The Fangshan alkali basalts outcrop from Changle to Linqu (Fig. 2a) and cover about 1000 km2, adjacent to the Tan-Lu fault in the Shangdong peninsula, in eastern China (Guo et al., 1996). The volcanic rocks are Lower Miocene alkali basalt and tholeiite. The alkali basalts contain xenoliths of spinel lherzolite, wehrlite and pyroxenite. The sapphire megacrysts are located in the Fangshan Hill in four ∼ 1-m-thick horizontal layers of alkali basalt associated with peridotite xenoliths, and clinopyroxene, anorthoclase, magnetite, zircon, and garnet megacrysts (Song and Hu, 2009; Song et al., 2008). The sapphires are dark blue or yellow to brown (Fig. 2b) and most of them form hexagonal prisms broken along basal {0001} planes. The pinacoid section shows the hexagonal core and fine-oscillatory zone (Fig. 2c). Solid inclusions include zircon, columbite, oligoclase, carbonates and sulphates (Guo et al., 1996; Song and Hu, 2009). Microthermometry and Raman analysis on fluid/melt inclusions have characterized polyphase-fluid inclusions formed by H2O–CO2, Al2O3, Fe(Nb–Ta–Ti) oxides and minor carbonates and sulphates (Song et al., 2008). These inclusions homogenized at 1100 to 1300 °C.

Fig. 2

(Color online.) The Changle corundum alkali basalts in the People's Republic of China: a: map of distribution of the Changle-Linqu Caenozoic alkali basalts with the location of the sapphire-bearing Fangshan hill lava flows; b: image of sapphire megacryst included in the alkali basalt. (Photograph: F. Fontan); c: image of the pinacoid section of a sapphire with the hexagonal core showing fine-oscillatory zoning. (Photograph: G. Giuliani).

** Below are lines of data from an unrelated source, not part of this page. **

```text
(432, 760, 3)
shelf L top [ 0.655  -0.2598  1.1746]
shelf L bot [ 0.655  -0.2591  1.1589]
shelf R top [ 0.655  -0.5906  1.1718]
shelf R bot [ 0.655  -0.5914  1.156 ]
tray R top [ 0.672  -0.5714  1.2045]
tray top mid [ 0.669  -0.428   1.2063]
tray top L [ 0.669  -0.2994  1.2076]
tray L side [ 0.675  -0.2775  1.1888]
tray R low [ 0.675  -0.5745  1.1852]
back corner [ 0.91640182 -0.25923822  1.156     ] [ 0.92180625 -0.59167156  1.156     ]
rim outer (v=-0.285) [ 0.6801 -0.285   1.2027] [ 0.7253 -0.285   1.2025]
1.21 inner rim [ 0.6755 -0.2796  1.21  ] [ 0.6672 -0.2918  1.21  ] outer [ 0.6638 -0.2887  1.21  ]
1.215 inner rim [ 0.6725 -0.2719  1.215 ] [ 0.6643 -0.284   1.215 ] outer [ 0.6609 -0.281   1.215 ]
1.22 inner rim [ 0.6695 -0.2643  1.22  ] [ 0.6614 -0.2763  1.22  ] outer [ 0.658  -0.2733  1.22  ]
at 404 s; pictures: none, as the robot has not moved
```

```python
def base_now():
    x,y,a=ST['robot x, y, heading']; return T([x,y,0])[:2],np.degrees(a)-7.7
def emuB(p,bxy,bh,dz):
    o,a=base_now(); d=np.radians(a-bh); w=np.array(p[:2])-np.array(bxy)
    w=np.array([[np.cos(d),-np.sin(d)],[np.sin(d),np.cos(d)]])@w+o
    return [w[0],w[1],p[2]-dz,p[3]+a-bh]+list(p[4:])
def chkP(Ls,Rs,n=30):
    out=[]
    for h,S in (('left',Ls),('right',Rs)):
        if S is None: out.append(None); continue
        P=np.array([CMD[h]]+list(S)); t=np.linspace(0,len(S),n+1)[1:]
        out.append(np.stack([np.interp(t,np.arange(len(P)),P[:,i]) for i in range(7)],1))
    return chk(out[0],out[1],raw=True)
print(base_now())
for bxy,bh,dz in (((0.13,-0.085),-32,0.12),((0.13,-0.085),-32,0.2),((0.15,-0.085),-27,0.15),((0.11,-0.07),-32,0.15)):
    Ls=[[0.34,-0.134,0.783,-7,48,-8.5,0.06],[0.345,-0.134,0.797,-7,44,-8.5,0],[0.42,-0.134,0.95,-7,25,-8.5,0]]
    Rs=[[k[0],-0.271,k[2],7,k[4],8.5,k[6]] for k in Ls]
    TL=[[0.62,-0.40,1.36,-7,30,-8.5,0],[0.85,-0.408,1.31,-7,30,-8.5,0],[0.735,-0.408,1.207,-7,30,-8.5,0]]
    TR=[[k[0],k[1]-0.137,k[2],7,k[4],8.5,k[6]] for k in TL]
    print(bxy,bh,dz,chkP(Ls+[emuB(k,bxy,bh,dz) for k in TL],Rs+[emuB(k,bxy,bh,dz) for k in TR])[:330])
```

3 Samples and analytical techniques

Thirteen megacrysts of ruby and sapphire were collected from the Mbuji-Mayi kimberlite in the DRC, and nine megacrysts of blue and yellowish to brown sapphire from the Fangshan alkali basalt in the Changle province of PRC. In addition, six samples of ruby or pink sapphire associated with mafic rocks from France, Morocco and Madagascar were analysed in order to complete the worldwide chemical and oxygen isotope database on corundum and to discuss their origin in the deep crust.

The electron-probe microanalyses (EPMA) were obtained on a Cameca SX100 at the University of Lorraine with the operating conditions given in Rakotosamizanany et al. (2014).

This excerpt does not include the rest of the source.